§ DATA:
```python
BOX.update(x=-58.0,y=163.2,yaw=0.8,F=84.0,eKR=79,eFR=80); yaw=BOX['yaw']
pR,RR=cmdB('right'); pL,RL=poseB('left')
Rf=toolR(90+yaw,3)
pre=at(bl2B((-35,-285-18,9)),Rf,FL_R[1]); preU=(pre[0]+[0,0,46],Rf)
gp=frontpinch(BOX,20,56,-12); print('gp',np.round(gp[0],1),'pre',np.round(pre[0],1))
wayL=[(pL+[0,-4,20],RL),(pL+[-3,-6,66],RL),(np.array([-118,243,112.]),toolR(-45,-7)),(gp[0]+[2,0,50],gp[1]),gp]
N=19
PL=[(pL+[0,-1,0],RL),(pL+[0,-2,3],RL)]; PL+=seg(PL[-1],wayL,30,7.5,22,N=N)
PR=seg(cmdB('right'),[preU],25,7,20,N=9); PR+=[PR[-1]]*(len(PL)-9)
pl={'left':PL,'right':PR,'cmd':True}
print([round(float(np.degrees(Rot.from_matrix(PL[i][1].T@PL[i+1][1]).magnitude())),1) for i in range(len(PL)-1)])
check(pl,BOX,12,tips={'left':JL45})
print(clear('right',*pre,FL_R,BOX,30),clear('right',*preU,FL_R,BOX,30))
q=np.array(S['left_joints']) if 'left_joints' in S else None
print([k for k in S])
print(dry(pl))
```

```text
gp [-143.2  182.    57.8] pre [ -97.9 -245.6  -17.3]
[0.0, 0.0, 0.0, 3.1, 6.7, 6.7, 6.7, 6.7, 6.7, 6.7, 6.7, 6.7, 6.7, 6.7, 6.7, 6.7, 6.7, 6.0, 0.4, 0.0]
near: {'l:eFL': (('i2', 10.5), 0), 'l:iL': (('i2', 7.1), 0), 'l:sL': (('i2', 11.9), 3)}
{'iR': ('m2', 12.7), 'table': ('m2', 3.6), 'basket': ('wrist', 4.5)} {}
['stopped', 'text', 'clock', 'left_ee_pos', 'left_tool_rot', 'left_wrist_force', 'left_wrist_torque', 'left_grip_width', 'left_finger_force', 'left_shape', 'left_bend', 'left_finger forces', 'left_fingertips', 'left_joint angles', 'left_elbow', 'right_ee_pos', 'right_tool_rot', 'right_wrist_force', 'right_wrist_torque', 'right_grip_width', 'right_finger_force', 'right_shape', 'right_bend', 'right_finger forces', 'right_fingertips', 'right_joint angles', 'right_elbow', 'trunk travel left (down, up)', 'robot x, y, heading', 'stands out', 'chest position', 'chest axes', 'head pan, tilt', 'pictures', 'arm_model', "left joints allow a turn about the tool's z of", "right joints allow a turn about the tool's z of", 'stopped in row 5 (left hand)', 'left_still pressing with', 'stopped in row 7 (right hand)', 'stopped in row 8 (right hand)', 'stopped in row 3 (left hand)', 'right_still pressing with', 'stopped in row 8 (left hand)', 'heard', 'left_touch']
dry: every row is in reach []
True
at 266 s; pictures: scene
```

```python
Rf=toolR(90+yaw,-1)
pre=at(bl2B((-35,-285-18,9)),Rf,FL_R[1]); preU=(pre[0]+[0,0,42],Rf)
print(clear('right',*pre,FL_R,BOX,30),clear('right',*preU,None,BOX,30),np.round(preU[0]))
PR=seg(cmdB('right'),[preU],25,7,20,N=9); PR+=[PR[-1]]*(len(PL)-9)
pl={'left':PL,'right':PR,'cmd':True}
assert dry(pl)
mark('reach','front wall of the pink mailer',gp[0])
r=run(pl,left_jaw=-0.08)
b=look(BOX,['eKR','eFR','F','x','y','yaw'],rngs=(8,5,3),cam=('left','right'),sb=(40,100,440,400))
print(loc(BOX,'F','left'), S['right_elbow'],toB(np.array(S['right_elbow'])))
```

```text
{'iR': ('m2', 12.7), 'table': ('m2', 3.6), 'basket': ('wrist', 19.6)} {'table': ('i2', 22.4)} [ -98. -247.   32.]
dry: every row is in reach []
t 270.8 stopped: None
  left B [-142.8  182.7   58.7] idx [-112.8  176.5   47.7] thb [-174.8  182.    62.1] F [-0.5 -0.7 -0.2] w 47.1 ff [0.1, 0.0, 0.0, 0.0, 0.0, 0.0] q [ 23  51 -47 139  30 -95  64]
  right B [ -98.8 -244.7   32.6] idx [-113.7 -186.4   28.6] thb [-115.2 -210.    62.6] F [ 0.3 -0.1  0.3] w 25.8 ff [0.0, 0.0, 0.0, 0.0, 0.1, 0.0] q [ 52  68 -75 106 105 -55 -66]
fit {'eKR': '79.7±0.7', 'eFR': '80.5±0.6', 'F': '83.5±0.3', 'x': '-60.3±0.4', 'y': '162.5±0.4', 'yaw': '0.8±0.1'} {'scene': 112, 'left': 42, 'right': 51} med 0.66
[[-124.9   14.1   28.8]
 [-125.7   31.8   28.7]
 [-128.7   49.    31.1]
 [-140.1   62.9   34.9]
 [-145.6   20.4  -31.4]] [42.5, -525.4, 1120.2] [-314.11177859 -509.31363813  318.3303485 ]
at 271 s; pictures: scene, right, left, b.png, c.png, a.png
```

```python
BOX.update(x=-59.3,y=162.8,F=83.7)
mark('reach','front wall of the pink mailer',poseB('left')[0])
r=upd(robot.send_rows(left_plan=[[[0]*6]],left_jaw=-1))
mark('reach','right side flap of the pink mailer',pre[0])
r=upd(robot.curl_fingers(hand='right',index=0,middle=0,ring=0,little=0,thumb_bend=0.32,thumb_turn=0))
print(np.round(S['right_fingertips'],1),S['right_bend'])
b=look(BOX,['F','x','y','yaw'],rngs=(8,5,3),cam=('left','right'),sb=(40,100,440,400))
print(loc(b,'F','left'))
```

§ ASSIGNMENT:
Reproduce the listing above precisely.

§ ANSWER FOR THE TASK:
```python
BOX.update(x=-58.0,y=163.2,yaw=0.8,F=84.0,eKR=79,eFR=80); yaw=BOX['yaw']
pR,RR=cmdB('right'); pL,RL=poseB('left')
Rf=toolR(90+yaw,3)
pre=at(bl2B((-35,-285-18,9)),Rf,FL_R[1]); preU=(pre[0]+[0,0,46],Rf)
gp=frontpinch(BOX,20,56,-12); print('gp',np.round(gp[0],1),'pre',np.round(pre[0],1))
wayL=[(pL+[0,-4,20],RL),(pL+[-3,-6,66],RL),(np.array([-118,243,112.]),toolR(-45,-7)),(gp[0]+[2,0,50],gp[1]),gp]
N=19
PL=[(pL+[0,-1,0],RL),(pL+[0,-2,3],RL)]; PL+=seg(PL[-1],wayL,30,7.5,22,N=N)
PR=seg(cmdB('right'),[preU],25,7,20,N=9); PR+=[PR[-1]]*(len(PL)-9)
pl={'left':PL,'right':PR,'cmd':True}
print([round(float(np.degrees(Rot.from_matrix(PL[i][1].T@PL[i+1][1]).magnitude())),1) for i in range(len(PL)-1)])
check(pl,BOX,12,tips={'left':JL45})
print(clear('right',*pre,FL_R,BOX,30),clear('right',*preU,FL_R,BOX,30))
q=np.array(S['left_joints']) if 'left_joints' in S else None
print([k for k in S])
print(dry(pl))
```

```text
gp [-143.2  182.    57.8] pre [ -97.9 -245.6  -17.3]
[0.0, 0.0, 0.0, 3.1, 6.7, 6.7, 6.7, 6.7, 6.7, 6.7, 6.7, 6.7, 6.7, 6.7, 6.7, 6.7, 6.7, 6.0, 0.4, 0.0]
near: {'l:eFL': (('i2', 10.5), 0), 'l:iL': (('i2', 7.1), 0), 'l:sL': (('i2', 11.9), 3)}
{'iR': ('m2', 12.7), 'table': ('m2', 3.6), 'basket': ('wrist', 4.5)} {}
['stopped', 'text', 'clock', 'left_ee_pos', 'left_tool_rot', 'left_wrist_force', 'left_wrist_torque', 'left_grip_width', 'left_finger_force', 'left_shape', 'left_bend', 'left_finger forces', 'left_fingertips', 'left_joint angles', 'left_elbow', 'right_ee_pos', 'right_tool_rot', 'right_wrist_force', 'right_wrist_torque', 'right_grip_width', 'right_finger_force', 'right_shape', 'right_bend', 'right_finger forces', 'right_fingertips', 'right_joint angles', 'right_elbow', 'trunk travel left (down, up)', 'robot x, y, heading', 'stands out', 'chest position', 'chest axes', 'head pan, tilt', 'pictures', 'arm_model', "left joints allow a turn about the tool's z of", "right joints allow a turn about the tool's z of", 'stopped in row 5 (left hand)', 'left_still pressing with', 'stopped in row 7 (right hand)', 'stopped in row 8 (right hand)', 'stopped in row 3 (left hand)', 'right_still pressing with', 'stopped in row 8 (left hand)', 'heard', 'left_touch']
dry: every row is in reach []
True
at 266 s; pictures: scene
```

```python
Rf=toolR(90+yaw,-1)
pre=at(bl2B((-35,-285-18,9)),Rf,FL_R[1]); preU=(pre[0]+[0,0,42],Rf)
print(clear('right',*pre,FL_R,BOX,30),clear('right',*preU,None,BOX,30),np.round(preU[0]))
PR=seg(cmdB('right'),[preU],25,7,20,N=9); PR+=[PR[-1]]*(len(PL)-9)
pl={'left':PL,'right':PR,'cmd':True}
assert dry(pl)
mark('reach','front wall of the pink mailer',gp[0])
r=run(pl,left_jaw=-0.08)
b=look(BOX,['eKR','eFR','F','x','y','yaw'],rngs=(8,5,3),cam=('left','right'),sb=(40,100,440,400))
print(loc(BOX,'F','left'), S['right_elbow'],toB(np.array(S['right_elbow'])))
```

```text
{'iR': ('m2', 12.7), 'table': ('m2', 3.6), 'basket': ('wrist', 19.6)} {'table': ('i2', 22.4)} [ -98. -247.   32.]
dry: every row is in reach []
t 270.8 stopped: None
  left B [-142.8  182.7   58.7] idx [-112.8  176.5   47.7] thb [-174.8  182.    62.1] F [-0.5 -0.7 -0.2] w 47.1 ff [0.1, 0.0, 0.0, 0.0, 0.0, 0.0] q [ 23  51 -47 139  30 -95  64]
  right B [ -98.8 -244.7   32.6] idx [-113.7 -186.4   28.6] thb [-115.2 -210.    62.6] F [ 0.3 -0.1  0.3] w 25.8 ff [0.0, 0.0, 0.0, 0.0, 0.1, 0.0] q [ 52  68 -75 106 105 -55 -66]
fit {'eKR': '79.7±0.7', 'eFR': '80.5±0.6', 'F': '83.5±0.3', 'x': '-60.3±0.4', 'y': '162.5±0.4', 'yaw': '0.8±0.1'} {'scene': 112, 'left': 42, 'right': 51} med 0.66
[[-124.9   14.1   28.8]
 [-125.7   31.8   28.7]
 [-128.7   49.    31.1]
 [-140.1   62.9   34.9]
 [-145.6   20.4  -31.4]] [42.5, -525.4, 1120.2] [-314.11177859 -509.31363813  318.3303485 ]
at 271 s; pictures: scene, right, left, b.png, c.png, a.png
```

```python
BOX.update(x=-59.3,y=162.8,F=83.7)
mark('reach','front wall of the pink mailer',poseB('left')[0])
r=upd(robot.send_rows(left_plan=[[[0]*6]],left_jaw=-1))
mark('reach','right side flap of the pink mailer',pre[0])
r=upd(robot.curl_fingers(hand='right',index=0,middle=0,ring=0,little=0,thumb_bend=0.32,thumb_turn=0))
print(np.round(S['right_fingertips'],1),S['right_bend'])
b=look(BOX,['F','x','y','yaw'],rngs=(8,5,3),cam=('left','right'),sb=(40,100,440,400))
print(loc(b,'F','left'))
```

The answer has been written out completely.